Based on the large series of experiments focused on the potential impact of the variants, on the overall function of the AIRE protein, and on the localization in the CARD or PHD domains, it was possible to classify the mutations in two different groups:

i.

Recessive, mostly located in the CARD/HSR domain with a direct impact on the homo-tetramerization of the complex; mutations falling in this group cause a “classic phenotype”;

ii.

Dominant-negative, mostly located in the PHD1 domain and affecting the transactivation-transcription function; mutations falling in this group cause a, often, milder “non-classical phenotype” [9].

4.4. Genetic Analysis as Helpful Tool for a Definitive Diagnosis

With regard to the work here reported, the role of the NGS was decisive in both the cases that were featured by a not clear, unequivocal clinical landscape. Instead, in family 1, the proband and his sister showed only one sign of the classic triad (the CH); actually, the sister also manifested the cutaneous rush, that, however, was observed in selected American cohorts and considered part of the disorder by some authors only [24]. Thus, although a suspect of APS-1 was raised, the genetic confirm with the identification of the compound heterozigosity was mandatory for a definitive diagnosis. Similarly, the proband of family 2 did present with early onset CH without other signs. Instead, only after the genetic test, and a further dermatological investigation that revealed MC and psoriasis, 14 years after the first manifestation, a conclusive diagnosis of APS-1 was established. We can add, in this latter case, that, in accord with the late onset of other symptoms, we cannot rule out that other physiological compensatory mechanisms or genetic modifiers (as previously supposed) could contribute to the late penetrance associated to this variant [13] and to the apparently healthy state of the father. This would be also in line with the great variability of phenotypic manifestation accompanying this disease.

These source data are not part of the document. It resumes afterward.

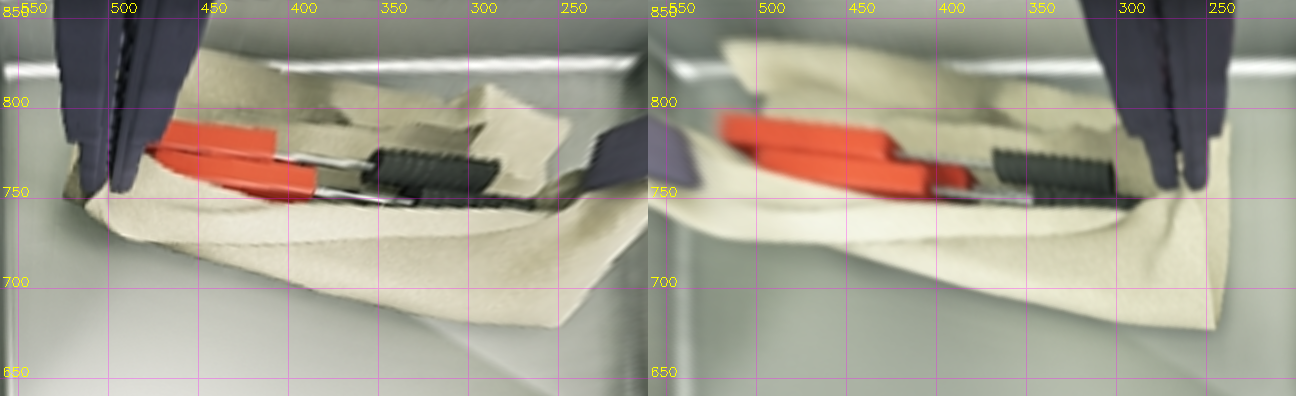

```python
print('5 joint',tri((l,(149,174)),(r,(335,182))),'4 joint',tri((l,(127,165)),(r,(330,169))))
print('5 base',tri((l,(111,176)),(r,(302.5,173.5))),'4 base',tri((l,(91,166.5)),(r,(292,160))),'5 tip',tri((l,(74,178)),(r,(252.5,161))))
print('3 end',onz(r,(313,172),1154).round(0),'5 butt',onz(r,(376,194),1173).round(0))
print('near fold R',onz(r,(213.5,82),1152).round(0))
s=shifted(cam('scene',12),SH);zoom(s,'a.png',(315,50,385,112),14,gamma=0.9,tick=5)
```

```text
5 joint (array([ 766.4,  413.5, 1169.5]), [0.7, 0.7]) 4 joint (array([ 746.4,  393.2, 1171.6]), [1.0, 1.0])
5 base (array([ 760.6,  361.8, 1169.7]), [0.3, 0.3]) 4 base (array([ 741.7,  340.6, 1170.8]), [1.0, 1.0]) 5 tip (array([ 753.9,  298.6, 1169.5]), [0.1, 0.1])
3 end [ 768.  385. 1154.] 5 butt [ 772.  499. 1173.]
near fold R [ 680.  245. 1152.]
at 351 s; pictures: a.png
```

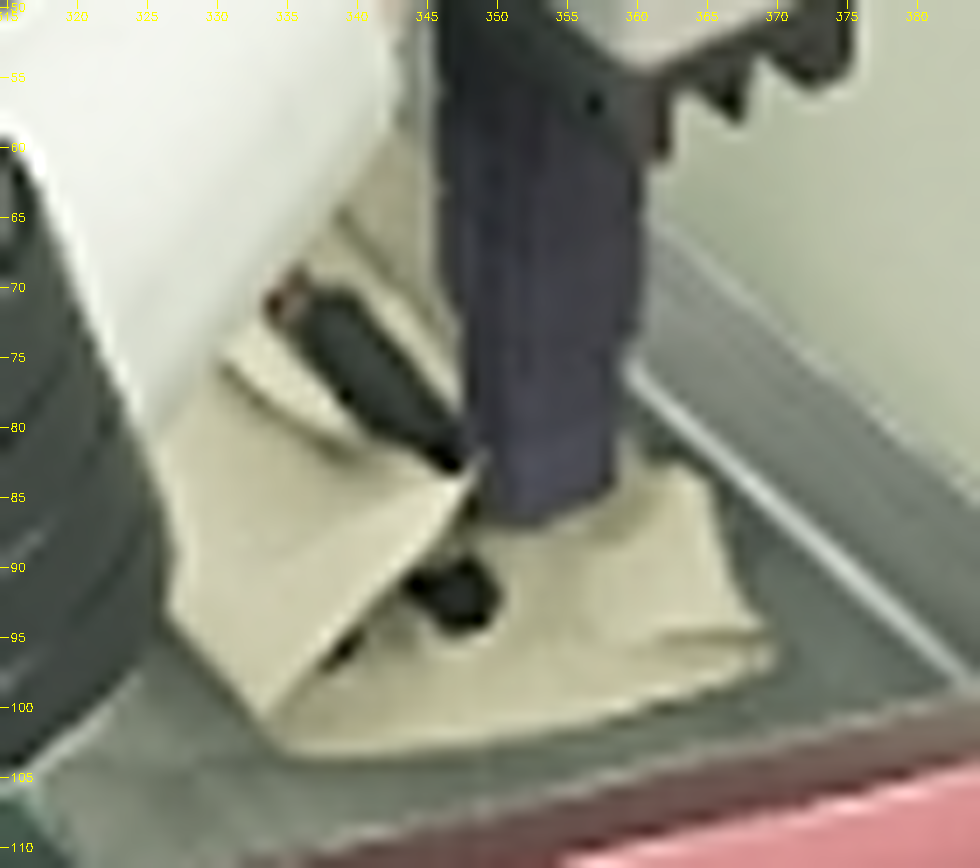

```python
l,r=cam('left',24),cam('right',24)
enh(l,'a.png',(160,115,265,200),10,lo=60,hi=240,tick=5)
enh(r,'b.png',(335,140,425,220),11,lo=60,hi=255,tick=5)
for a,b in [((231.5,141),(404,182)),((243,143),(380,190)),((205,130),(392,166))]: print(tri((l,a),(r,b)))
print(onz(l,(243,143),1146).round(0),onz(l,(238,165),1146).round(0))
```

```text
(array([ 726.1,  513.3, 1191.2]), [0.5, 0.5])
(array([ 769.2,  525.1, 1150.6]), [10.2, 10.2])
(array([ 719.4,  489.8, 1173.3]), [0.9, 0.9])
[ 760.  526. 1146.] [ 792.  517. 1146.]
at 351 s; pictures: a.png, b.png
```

Our results stress the use of NGS in helping the clinical APS-1 diagnostic approach, mostly in patients manifesting a not classic phenotype that, as reported above, might represent up to 80% of the cases [24]. In this view, the molecular confirmation by multigene panels intersecting individual’s clinical presentation becomes of paramount importance in accelerating the diagnosis and, in turn, the early correct patient management in order to avoid the worsening of the symptoms.

5. Conclusions

We report on a novel compound heterozygote and on a dominant negative mutation of the AIRE gene in patients affected by atypical APS-1 forms. Our work enlarges the mutational spectrum of the AIRE gene and confirms inheritance heterogeneity at the same locus for APS-1, as well as demonstrating the utility of NGS in the early diagnosis of this disorder.